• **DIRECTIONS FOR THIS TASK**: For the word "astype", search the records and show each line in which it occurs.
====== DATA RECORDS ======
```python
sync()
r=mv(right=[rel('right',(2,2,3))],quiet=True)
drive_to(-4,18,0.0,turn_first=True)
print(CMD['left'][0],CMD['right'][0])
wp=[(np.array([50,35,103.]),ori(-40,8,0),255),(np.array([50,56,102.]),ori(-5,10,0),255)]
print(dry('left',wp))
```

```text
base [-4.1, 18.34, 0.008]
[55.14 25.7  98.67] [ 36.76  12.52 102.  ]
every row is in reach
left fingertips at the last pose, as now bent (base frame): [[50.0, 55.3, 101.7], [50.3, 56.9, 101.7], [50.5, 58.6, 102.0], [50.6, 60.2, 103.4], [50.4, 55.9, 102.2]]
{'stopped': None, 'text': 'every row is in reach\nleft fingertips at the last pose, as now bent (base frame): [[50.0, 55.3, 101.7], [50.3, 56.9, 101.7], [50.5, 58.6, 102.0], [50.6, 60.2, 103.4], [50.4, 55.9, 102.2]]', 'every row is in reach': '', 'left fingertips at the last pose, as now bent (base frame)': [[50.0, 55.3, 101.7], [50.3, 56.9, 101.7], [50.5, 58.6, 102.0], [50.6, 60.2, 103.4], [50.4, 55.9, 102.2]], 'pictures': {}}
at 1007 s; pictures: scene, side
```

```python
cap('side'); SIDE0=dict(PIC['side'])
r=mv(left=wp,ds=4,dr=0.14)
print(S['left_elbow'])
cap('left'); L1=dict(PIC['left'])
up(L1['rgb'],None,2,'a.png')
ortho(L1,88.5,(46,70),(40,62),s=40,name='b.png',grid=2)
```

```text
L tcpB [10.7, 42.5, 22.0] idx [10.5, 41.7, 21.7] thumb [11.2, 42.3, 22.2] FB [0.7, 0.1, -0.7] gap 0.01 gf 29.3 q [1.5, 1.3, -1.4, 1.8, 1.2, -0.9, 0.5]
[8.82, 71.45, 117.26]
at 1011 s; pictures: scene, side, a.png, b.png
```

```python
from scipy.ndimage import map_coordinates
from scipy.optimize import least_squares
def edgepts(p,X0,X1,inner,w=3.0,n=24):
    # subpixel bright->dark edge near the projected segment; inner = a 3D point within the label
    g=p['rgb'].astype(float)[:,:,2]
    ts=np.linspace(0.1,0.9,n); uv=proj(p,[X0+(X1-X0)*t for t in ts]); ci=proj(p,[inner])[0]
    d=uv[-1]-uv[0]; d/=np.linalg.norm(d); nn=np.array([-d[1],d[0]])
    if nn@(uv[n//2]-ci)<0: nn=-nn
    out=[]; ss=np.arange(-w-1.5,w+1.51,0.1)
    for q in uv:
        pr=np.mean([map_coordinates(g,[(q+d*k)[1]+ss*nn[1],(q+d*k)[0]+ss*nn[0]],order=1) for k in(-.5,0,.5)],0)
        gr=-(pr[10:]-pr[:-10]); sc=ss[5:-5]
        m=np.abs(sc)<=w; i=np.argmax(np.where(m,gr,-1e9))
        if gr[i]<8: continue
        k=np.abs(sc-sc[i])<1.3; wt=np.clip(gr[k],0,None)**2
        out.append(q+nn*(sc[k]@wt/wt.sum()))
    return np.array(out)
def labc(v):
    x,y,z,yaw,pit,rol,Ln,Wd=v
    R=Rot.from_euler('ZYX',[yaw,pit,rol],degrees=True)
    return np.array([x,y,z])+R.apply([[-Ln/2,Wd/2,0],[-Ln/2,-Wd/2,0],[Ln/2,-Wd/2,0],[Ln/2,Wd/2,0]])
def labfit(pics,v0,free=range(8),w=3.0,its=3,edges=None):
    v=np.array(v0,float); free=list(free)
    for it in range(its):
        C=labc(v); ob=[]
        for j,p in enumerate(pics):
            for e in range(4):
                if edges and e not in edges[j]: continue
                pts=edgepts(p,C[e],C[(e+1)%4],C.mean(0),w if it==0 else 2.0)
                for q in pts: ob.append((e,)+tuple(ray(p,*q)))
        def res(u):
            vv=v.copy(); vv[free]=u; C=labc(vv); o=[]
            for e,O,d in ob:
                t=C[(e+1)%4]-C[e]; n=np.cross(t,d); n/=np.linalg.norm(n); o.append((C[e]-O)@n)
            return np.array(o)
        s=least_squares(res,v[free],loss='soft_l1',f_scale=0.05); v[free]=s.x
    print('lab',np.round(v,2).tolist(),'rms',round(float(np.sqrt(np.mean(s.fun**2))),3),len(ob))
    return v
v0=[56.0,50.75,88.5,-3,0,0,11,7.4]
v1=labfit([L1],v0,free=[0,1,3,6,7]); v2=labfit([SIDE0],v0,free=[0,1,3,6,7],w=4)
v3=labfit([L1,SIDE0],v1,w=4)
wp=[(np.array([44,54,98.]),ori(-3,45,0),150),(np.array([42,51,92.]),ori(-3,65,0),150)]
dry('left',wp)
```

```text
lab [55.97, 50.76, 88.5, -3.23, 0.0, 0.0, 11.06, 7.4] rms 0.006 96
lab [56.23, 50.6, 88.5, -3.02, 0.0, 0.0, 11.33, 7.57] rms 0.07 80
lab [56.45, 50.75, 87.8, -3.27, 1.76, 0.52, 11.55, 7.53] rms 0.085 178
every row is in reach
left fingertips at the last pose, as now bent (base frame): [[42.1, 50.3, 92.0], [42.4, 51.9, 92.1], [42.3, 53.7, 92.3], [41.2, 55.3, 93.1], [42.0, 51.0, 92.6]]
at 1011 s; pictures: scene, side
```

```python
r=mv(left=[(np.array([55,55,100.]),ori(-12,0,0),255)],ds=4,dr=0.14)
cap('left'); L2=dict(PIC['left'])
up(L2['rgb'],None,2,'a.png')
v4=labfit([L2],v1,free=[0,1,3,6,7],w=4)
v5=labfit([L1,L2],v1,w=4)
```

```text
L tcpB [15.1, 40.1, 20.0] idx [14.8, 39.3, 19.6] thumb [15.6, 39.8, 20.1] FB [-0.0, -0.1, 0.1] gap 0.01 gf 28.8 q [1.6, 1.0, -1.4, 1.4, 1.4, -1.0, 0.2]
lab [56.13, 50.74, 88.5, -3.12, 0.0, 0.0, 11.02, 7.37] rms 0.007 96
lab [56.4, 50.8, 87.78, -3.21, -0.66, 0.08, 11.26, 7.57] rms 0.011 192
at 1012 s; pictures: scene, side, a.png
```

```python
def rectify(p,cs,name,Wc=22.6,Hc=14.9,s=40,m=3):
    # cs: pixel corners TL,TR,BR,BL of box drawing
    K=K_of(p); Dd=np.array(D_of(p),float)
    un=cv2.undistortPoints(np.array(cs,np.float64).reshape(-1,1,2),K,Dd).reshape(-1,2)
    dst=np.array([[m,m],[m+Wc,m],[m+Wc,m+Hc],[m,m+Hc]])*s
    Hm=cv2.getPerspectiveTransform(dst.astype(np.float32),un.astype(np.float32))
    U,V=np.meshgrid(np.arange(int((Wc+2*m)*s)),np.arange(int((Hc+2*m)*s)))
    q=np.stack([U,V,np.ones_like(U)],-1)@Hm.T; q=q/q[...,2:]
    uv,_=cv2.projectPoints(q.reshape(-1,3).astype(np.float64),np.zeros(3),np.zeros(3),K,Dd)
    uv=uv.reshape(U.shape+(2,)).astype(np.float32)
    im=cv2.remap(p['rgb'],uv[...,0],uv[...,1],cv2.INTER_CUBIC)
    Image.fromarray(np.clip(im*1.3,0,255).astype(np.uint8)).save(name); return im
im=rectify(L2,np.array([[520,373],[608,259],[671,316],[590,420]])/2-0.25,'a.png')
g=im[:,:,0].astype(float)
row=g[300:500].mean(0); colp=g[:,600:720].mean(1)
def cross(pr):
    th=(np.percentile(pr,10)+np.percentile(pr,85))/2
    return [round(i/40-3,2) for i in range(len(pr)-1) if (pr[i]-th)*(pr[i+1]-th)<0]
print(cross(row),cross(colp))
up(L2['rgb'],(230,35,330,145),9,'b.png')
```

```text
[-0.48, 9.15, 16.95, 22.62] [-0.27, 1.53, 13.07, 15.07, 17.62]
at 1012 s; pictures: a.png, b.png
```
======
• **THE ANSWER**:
    g=p['rgb'].astype(float)[:,:,2]
    Hm=cv2.getPerspectiveTransform(dst.astype(np.float32),un.astype(np.float32))
    uv,_=cv2.projectPoints(q.reshape(-1,3).astype(np.float64),np.zeros(3),np.zeros(3),K,Dd)
    uv=uv.reshape(U.shape+(2,)).astype(np.float32)
    Image.fromarray(np.clip(im*1.3,0,255).astype(np.uint8)).save(name); return im
g=im[:,:,0].astype(float)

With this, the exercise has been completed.